Your Complete Guide to Index Investing with Dan Bortolotti

Vanguard’s VXC Gets a Facelift

2017-12-02T22:29:04+00:00June 16th, 2015|Categories: ETFs, Indexes|Tags: |22 Comments

The Vanguard FTSE All-World ex Canada (VXC) allows Canadians to get access to US, international and emerging markets equities with a single ETF, and it’s one of the ingredients in my model portfolios. Vanguard recently announced some planned changes to VXC’s benchmark index, so let’s take a closer look.

Right now, VXC holds only large and mid-cap stocks, but it will soon be adding small-caps to the mix—at least for overseas markets. This will come about indirectly as a result of changes to the benchmark indexes of three of the fund’s underlying holdings.

VXC gets exposure to international developed and emerging markets through three US-listed ETFs: Vanguard FTSE Europe (VGK), Vanguard FTSE Pacific (VPL) and Vanguard FTSE Emerging Markets (VWO). These will soon begin tracking new “all cap” indexes that include small companies as well as large and mid-caps. Vanguard estimates that small-caps will eventually make up about 10% of each ETF. To reflect these changes, VXC will receive a new name: the Vanguard FTSE Global All Cap ex Canada Index ETF.

But it’s not clear whether VXC will add small-caps to its US equity exposure. The ETF currently tracks the US markets using the Vanguard Large Cap (VV). Given the fund’s new “all cap” mandate, I asked Vanguard whether VXC would be substituting the Vanguard Total Stock Market (VTI), which also includes mid and small-caps. The answer was no, though “over time we may consider alternatives that enable us to achieve exposure beyond what VV provides.”

There’s actually a good reason for this decision. Selling VV and buying VTI today could result in unitholders being slapped with a large capital gain distribution: VV makes up more than half of VXC, and it’s up about 28% (in Canadian dollars) over the last 12 months. Investors holding VXC in taxable accounts would pay a steep price for a switch to VTI.

With concerns like this in mind, Vanguard won’t be implementing the proposed changes all at once: the small caps will be added gradually over several months “to ensure an orderly and cost effective transition.” The changes are not expected to trigger capital gains, and there will be no changes to the funds’ management fees.

Canadians who use Vanguard’s other TSX-listed funds for international equities—both developed and emerging markets—will also be affected by these index changes: the Vanguard FTSE Developed ex North America (VDU), its currency-hedged counterpart VEF, and the Vanguard FTSE Emerging Markets (VEE) will be getting small-cap exposure, too.
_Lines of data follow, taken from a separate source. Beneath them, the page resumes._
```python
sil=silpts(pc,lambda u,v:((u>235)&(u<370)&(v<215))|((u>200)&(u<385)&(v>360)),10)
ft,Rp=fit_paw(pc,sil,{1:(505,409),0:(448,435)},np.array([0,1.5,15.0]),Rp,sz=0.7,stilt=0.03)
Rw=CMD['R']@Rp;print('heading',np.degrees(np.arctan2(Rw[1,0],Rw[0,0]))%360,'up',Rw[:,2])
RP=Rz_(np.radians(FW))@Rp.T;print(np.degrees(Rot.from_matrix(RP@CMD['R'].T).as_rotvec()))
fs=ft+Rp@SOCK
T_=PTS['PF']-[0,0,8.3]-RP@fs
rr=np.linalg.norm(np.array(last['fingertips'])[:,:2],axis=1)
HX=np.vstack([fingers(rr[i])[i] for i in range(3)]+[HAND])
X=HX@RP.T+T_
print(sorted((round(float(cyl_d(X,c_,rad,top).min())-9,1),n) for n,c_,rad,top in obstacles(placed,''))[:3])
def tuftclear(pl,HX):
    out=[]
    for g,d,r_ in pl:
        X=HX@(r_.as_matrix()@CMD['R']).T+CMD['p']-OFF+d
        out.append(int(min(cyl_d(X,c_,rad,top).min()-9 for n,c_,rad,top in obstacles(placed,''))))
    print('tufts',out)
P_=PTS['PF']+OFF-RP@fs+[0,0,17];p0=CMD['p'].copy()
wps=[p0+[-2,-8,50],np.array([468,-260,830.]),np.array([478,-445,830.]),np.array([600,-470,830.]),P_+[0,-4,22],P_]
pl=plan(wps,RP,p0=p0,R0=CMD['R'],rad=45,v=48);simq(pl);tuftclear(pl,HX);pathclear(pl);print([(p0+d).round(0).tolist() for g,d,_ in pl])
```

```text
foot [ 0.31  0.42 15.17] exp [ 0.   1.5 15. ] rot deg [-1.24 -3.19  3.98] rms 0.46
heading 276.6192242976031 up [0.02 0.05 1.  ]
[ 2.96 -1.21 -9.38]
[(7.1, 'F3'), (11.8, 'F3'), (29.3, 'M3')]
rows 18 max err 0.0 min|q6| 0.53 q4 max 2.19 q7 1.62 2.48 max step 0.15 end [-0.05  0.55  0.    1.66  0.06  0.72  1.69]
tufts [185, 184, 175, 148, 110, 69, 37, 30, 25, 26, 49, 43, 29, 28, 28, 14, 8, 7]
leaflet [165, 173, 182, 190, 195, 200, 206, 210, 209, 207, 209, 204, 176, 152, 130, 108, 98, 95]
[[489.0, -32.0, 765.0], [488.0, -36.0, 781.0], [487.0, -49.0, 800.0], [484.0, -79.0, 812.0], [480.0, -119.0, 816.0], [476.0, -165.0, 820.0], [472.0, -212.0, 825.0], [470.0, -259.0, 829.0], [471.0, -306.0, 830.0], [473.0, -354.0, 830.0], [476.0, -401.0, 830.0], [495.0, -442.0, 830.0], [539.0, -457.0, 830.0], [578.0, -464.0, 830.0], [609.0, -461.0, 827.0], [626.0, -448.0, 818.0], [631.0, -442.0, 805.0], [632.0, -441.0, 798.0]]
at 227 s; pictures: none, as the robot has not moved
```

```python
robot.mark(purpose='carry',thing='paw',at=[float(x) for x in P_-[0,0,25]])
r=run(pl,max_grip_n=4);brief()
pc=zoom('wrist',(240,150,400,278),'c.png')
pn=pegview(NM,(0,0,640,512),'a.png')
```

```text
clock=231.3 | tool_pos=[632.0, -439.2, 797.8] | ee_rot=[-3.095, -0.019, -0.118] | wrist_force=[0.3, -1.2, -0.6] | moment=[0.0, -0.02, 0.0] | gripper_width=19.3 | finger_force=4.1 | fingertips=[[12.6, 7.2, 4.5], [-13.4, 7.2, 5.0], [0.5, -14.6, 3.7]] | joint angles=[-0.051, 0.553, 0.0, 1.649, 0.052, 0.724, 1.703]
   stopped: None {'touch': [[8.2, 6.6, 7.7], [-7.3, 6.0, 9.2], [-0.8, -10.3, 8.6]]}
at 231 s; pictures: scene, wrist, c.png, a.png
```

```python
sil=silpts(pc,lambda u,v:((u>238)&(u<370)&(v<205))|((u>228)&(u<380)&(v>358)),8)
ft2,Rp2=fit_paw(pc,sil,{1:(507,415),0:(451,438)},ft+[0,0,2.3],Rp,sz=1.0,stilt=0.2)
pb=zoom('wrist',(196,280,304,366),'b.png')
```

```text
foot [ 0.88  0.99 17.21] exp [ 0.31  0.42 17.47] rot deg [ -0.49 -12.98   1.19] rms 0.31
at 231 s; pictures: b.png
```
This will bring these ETFs close to their competitors, the iShares Core MSCI EAFE IMI (XEF) and iShares Core MSCI Emerging Markets IMI (XEC). The iShares ETFs already track “investable market indexes,” which is MSCI’s term for what FTSE calls an “all cap index.”

I see these changes as a positive development, for at least two reasons. First, small-cap stocks have historically delivered higher returns than large and mid-cap stocks in most countries. Second, funds that hold stocks of all sizes tend to have very little turnover, which means taxable capital gains distributions are less likely.